In food allergy, the immune system mistakenly identifies specific food proteins as harmful, initiating an immune response. A skewed Th2 profile characterizes these immune responses. Th2 cells are a major player in the cytokine secretion of IL-4, IL-5 and IL-13. These cytokines increase 1 the differentiation of naïve T cells to Th2 cells and stimulate B cells to produce IgE towards the allergens. TH2A cells are an allergen-specific Th2 subset that has increased cytokine secretion and are thought to be only present in atopic individuals. In addition, Tfh13, a Tfh cell subset, has increased IL-13 secretion and is believed to be responsible for producing high-affinity anaphylactic IgE against allergens. For these cells, a flow cytometric panel was designed to identify these cells in PBMCs.

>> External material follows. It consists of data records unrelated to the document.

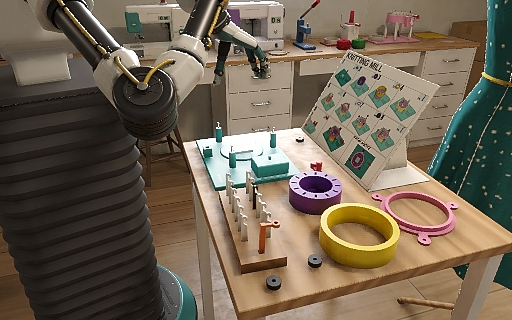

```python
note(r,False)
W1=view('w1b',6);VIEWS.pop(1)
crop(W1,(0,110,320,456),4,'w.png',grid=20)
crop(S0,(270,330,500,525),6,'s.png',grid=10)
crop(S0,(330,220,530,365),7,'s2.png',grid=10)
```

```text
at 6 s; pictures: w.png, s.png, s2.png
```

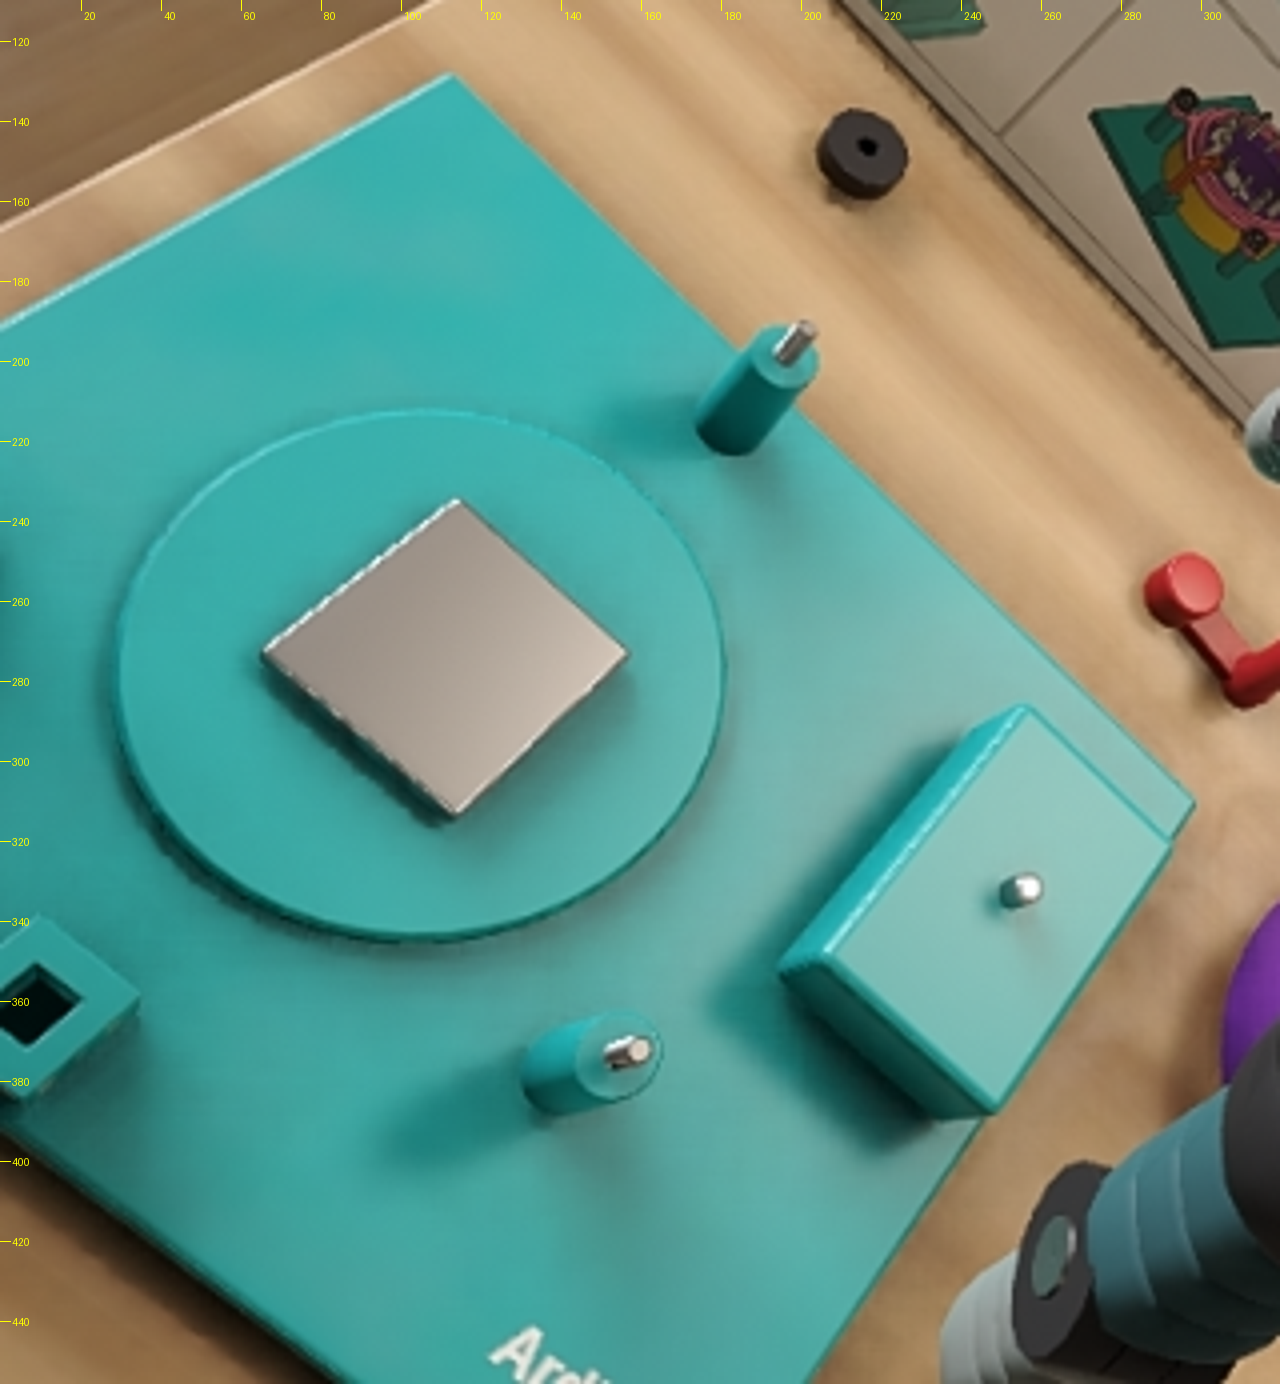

An essential aspect of the immune system is the chemotaxis of immune cells through the body. We developed a panel for a flow cytometric analysis of T cells homing toward skin, lung, and gut tissue. The designed panels were tested on healthy donor PBMCs. The activation of the PBMCs in the homing panel tests showed that more prolonged stimulation (as well as stimulation with a higher concentration of stimuli) showed increased homing phenotypes in lung and gut homing tissues. In addition, the BAT was correlated to its ability to correctly predict the outcome of an oral food challenge (OFC). This study showed that BAT is better at predicting a positive outcome of the OFC for patients with more severe symptoms (82%). More false results were given with less severe or tolerant clinical outcomes (9% false positive and 9% false negative).